Private prisons operator GEO Group with record of human rights abuses cancels deal which led to student protests against prisons-for-profit
FOR IMMEDIATE RELEASE: April 2, 2013
CONTACT: ACLU of Florida Media Office, email@example.com (786) 363-2737
BOCA RATON - Last night, following a campaign of protests and public awareness efforts by student activists working in conjunction with human rights and civil liberties organizations, the private prison operator GEO Group cancelled a proposed deal with Florida Atlantic University (FAU) to name the school’s new football stadium after the for-profit prison company for $6 million.
The American Civil Liberties Union (ACLU) of Florida and the ACLU National Prison Project ad joined with FAU Students in opposing the deal. The ACLU had previously been involved in a lawsuit against the GEO-owned Walnut Grove Youth Correctional Facility, in which the judge described the GEO prison as “a cesspool of unconstitutional and inhuman acts and conditions” and “a picture of such horror as should be unrealized anywhere in the civilized world.”
“Credit goes to the students of FAU,” stated ACLU of Florida Executive Director Howard Simon. “Their aggressive use of their First Amendment rights helped save the reputation of their University. Although this decision may appear to have come suddenly, it was the result of a tireless campaign to make the record of GEO Group – and indeed the whole private prison industry – known to the entire FAU community and the state of Florida. Because of the efforts of the students, GEO Group’s plan to sanitize its public image backfired, and more people than ever know about the problems inherent in private prisons. The students may have also helped turn the corner on the race by state governments to privatize their prisons.”
ACLU of Florida staff spoke out at the student-led “Stop Owlcatraz” rally shortly after the deal was announced. ACLU National Prisons Project and ACLU of Florida also sent a letter to FAU president Mary Jane Saunders about GEO Group’s record of human rights abuses, submitted a public records request seeking information about the deal, and were part of a coalition of over 60 groups calling on the FAU president and trustees to stop the agreement.

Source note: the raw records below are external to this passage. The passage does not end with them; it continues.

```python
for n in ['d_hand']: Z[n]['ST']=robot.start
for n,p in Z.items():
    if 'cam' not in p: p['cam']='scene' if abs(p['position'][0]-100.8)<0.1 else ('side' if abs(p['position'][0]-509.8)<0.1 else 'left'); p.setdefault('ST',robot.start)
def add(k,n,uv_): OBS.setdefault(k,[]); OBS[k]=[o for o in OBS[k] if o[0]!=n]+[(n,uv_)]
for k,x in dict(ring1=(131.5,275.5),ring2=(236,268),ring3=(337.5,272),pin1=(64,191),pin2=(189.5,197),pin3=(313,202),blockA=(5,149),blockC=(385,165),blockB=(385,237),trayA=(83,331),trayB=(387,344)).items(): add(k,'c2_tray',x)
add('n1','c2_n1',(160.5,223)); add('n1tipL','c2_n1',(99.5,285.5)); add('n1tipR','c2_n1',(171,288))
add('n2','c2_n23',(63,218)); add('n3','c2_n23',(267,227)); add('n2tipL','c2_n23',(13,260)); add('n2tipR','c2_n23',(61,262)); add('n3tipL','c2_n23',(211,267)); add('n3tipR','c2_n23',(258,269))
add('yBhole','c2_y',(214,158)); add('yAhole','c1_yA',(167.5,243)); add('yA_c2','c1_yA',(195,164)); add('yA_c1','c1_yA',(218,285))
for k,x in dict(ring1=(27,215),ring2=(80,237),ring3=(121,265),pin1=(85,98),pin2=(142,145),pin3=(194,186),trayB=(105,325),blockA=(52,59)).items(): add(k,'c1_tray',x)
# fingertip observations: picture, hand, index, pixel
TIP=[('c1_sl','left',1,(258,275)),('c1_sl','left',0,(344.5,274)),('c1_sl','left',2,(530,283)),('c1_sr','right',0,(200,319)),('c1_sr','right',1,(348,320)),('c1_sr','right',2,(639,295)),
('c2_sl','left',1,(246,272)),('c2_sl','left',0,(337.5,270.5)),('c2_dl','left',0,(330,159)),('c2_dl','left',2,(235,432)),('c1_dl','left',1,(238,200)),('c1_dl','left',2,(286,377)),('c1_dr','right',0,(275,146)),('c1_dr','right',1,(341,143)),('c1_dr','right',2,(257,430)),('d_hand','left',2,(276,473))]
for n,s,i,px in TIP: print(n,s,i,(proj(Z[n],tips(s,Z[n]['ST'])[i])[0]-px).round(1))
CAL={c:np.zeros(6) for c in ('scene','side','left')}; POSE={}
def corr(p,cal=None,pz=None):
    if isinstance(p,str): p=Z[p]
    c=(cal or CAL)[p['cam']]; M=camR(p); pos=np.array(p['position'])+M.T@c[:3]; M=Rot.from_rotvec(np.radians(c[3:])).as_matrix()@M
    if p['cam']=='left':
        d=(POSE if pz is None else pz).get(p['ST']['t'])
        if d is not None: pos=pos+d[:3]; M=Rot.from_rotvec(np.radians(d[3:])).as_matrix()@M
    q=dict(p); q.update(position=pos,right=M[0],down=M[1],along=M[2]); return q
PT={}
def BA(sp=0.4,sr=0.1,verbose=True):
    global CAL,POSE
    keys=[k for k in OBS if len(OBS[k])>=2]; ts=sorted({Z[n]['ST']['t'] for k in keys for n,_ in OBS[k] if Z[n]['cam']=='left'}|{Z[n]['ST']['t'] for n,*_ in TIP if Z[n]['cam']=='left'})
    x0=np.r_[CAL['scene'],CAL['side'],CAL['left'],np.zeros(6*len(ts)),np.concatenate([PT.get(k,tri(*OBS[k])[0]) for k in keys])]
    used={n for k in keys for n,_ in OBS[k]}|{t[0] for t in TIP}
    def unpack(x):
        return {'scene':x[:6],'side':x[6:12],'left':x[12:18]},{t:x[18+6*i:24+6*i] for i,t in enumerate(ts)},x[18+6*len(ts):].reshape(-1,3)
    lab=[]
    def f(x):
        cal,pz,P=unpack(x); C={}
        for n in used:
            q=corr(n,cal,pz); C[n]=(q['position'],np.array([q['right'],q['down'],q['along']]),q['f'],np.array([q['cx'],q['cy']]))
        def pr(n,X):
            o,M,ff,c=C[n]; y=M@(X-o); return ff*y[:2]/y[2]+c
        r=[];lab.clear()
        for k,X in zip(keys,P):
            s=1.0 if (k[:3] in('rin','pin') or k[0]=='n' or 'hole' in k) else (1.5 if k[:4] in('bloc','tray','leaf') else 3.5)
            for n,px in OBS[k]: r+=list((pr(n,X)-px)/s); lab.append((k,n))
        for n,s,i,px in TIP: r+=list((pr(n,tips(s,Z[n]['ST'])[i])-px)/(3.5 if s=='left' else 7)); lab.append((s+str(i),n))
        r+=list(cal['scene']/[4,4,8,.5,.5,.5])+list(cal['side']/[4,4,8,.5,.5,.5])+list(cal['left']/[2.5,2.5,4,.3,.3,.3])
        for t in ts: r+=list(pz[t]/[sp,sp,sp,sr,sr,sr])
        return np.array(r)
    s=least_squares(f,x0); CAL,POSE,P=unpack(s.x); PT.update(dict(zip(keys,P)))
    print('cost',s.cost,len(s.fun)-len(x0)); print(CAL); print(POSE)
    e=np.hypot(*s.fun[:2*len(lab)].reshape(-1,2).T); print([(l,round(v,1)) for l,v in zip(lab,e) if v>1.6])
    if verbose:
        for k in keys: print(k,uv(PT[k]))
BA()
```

“This turn of events shows the power of a committed group of students to bring out the truth about a powerful corporation by exercising their First Amendment rights,” stated ACLU of Florida Staff Attorney Julie Ebenstein. “GEO Group is a company in the business of misery, with an atrocious human rights record that has made it the subject of federal investigations and an ACLU lawsuit. It’s no wonder that FAU students had no interest in having their college experience used as a prop in a PR campaign to whitewash that record. In the marketplace of ideas, victory does not go to the highest bidder. This decision is a victory not only for the students of FAU, but for all Floridians against a campaign to desensitize us to a prisons-for-profit scheme that encourages our state’s overreliance on incarceration.”
“This is a milestone in the growing movement against for-profit prisons and mass incarceration,” said Carl Takei, staff attorney for the ACLU’s National Prison Project. “When people force the private prison industry to defend its record, companies like GEO can no longer win with lobbyists, money, and lies. The students and faculty at the university can now breathe a little easier knowing they won’t have to watch football at ‘Owlcatraz’ next season.”
The ACLU opposes prisons for profit, which reap lucrative rewards from mass incarceration. In some cases, states agree to guarantee minimum occupancy levels that benefit the private prisons but make it harder to change criminal justice policies. Prison profiteering enables and depends upon America’s over-incarceration epidemic. The United States is the world’s largest jailer; with just 5 percent of the global population, the U.S. houses 25 percent of the world’s prisoners.